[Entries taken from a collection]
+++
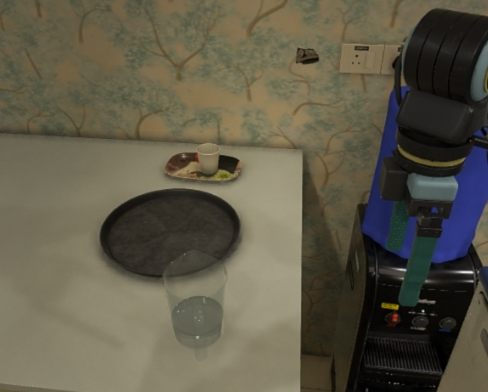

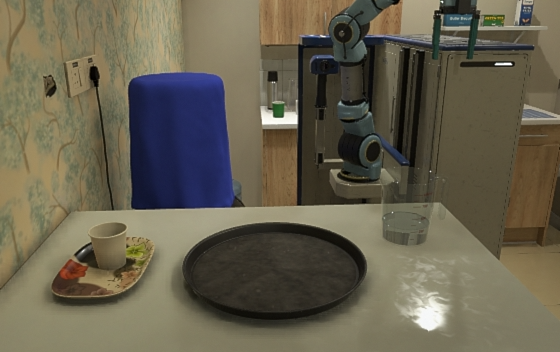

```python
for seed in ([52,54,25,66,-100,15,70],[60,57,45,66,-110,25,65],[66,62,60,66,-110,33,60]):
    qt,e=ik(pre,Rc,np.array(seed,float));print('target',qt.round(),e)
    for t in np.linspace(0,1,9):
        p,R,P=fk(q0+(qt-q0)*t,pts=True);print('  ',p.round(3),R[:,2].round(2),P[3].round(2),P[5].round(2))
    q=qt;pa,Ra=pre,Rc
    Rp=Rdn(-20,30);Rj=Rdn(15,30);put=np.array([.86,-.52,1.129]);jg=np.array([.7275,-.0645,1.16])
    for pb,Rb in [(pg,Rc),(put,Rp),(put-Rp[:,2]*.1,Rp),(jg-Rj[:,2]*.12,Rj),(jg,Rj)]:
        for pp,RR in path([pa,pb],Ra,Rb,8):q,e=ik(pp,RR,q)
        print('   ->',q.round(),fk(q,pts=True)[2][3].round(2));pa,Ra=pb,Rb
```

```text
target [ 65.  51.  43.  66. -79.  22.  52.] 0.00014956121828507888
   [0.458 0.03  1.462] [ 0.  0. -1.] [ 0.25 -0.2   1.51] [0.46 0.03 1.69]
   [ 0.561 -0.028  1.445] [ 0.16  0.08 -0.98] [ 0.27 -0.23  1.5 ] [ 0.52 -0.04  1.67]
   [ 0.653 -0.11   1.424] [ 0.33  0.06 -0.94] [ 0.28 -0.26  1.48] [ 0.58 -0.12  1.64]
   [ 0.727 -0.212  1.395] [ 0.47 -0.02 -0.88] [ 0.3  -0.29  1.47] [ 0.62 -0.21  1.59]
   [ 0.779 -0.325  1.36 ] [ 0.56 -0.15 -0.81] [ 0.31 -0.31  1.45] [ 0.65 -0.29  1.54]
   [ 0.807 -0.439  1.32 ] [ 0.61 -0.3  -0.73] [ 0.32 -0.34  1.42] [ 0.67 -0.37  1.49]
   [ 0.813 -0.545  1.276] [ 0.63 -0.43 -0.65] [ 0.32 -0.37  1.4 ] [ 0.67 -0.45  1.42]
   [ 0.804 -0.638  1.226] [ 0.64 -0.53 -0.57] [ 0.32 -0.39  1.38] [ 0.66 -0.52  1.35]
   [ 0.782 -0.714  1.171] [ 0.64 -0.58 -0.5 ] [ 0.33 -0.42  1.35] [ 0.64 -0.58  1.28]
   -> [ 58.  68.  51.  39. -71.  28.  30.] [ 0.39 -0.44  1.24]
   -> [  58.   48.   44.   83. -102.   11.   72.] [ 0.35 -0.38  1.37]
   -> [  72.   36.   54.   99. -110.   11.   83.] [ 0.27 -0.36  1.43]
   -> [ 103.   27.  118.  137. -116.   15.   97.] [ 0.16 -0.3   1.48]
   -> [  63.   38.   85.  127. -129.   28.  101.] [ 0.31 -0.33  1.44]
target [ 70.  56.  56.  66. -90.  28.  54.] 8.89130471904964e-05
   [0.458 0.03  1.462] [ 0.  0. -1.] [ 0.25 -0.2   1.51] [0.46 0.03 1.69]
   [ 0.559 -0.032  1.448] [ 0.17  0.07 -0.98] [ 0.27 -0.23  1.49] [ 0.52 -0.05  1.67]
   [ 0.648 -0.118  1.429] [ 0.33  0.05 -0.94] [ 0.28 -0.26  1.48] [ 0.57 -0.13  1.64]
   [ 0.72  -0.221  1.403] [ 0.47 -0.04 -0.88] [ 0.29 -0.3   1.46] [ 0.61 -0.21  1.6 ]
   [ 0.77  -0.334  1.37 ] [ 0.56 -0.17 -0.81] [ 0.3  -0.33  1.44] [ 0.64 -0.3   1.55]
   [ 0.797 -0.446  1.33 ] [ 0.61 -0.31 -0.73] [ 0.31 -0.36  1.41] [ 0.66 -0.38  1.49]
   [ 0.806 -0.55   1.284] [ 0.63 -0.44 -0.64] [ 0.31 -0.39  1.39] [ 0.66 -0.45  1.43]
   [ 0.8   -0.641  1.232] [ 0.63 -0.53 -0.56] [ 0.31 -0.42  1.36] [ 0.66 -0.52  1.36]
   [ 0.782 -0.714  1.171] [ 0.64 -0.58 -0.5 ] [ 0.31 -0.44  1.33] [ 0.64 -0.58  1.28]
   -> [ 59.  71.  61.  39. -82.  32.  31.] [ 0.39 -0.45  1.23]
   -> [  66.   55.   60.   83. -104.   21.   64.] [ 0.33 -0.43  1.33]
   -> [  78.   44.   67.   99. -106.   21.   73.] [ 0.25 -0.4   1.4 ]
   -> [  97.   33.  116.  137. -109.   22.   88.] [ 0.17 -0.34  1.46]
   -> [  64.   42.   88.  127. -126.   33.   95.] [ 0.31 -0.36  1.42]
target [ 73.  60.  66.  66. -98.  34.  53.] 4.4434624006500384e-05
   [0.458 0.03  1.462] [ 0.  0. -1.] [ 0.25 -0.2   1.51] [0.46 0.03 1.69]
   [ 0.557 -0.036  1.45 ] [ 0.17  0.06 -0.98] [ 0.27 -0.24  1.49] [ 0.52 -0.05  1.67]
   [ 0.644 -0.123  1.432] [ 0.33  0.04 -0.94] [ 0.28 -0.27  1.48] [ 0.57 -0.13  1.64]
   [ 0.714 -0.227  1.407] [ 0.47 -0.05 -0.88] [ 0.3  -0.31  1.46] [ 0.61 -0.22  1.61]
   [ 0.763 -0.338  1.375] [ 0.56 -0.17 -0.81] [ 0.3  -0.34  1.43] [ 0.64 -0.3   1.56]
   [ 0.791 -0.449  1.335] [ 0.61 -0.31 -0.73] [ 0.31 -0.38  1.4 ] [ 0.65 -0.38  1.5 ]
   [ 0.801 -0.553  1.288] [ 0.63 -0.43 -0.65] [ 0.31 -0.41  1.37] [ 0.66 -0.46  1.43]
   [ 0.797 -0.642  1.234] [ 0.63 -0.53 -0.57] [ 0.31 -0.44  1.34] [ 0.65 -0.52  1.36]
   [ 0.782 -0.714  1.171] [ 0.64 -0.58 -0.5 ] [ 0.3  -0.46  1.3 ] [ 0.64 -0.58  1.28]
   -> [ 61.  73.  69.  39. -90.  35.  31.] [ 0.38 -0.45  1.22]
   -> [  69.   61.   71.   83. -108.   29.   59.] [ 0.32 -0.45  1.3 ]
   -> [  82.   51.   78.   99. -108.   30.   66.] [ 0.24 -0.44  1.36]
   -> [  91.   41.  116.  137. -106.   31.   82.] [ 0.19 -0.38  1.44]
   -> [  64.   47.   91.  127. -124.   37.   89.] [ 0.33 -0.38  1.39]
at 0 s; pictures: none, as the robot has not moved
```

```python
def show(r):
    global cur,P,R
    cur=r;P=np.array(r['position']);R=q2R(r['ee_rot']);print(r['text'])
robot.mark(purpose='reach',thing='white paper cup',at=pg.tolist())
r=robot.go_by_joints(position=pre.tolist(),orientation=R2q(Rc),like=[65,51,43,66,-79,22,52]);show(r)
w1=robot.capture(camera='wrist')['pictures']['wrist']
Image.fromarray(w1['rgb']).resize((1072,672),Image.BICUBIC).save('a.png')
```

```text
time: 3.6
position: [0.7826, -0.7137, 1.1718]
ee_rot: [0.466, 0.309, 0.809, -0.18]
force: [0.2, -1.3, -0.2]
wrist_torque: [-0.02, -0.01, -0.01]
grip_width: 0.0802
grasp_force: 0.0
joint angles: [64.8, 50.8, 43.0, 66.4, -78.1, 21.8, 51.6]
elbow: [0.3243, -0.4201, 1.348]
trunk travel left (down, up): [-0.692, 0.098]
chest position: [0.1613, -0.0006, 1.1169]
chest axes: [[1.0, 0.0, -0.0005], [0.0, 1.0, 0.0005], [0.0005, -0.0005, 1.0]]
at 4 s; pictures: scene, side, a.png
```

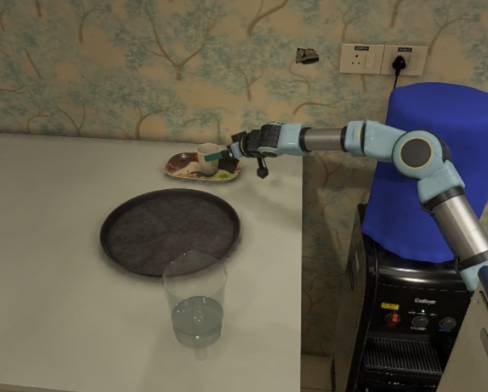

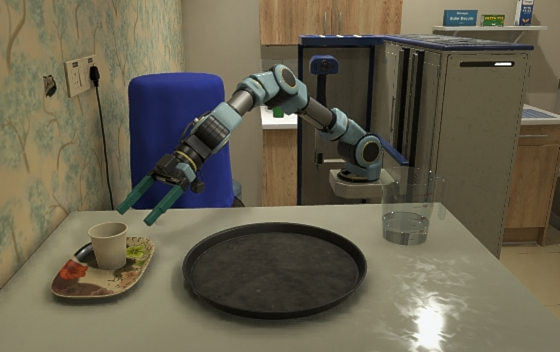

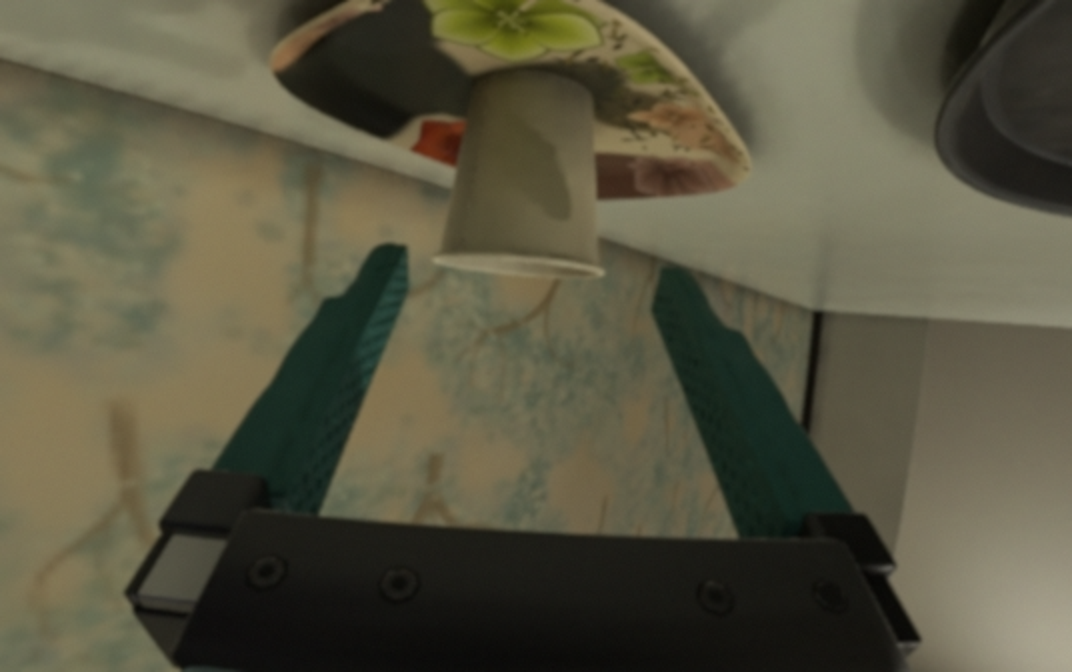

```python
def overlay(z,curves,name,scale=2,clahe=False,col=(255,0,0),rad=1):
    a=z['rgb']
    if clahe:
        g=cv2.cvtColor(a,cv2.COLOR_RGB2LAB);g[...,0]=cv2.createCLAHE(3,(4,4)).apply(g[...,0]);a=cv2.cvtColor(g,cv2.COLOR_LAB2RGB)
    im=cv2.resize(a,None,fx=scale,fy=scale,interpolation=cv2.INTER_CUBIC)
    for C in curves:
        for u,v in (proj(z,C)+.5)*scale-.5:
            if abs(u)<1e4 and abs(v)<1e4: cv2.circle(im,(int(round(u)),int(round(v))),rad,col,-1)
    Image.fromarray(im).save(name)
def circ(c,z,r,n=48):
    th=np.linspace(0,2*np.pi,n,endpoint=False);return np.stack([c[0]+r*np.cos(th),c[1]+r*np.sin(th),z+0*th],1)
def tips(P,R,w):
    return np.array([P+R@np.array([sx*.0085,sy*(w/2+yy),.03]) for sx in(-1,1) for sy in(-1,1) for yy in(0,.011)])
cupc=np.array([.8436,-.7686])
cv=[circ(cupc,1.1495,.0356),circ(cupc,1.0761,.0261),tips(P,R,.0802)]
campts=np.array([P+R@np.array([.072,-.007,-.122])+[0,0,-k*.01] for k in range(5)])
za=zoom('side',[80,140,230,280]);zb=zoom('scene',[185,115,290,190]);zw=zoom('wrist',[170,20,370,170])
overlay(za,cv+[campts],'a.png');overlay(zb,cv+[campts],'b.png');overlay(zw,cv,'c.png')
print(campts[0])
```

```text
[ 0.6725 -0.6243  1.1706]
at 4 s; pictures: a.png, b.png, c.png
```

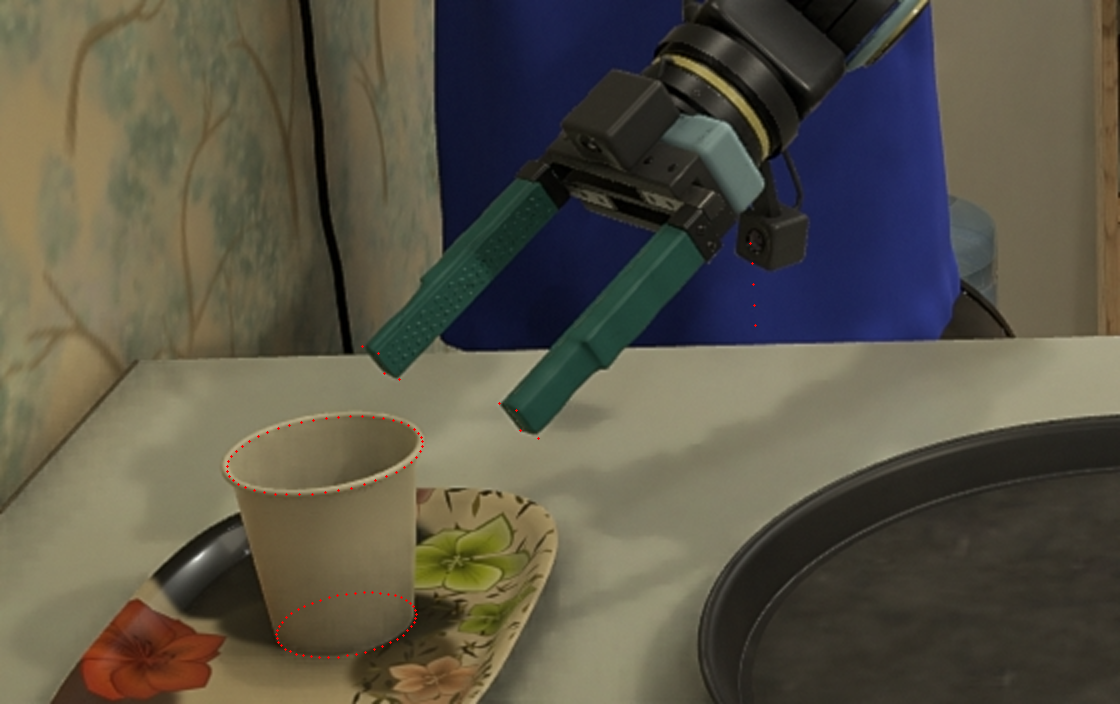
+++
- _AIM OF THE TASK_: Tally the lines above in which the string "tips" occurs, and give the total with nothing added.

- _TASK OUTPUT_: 2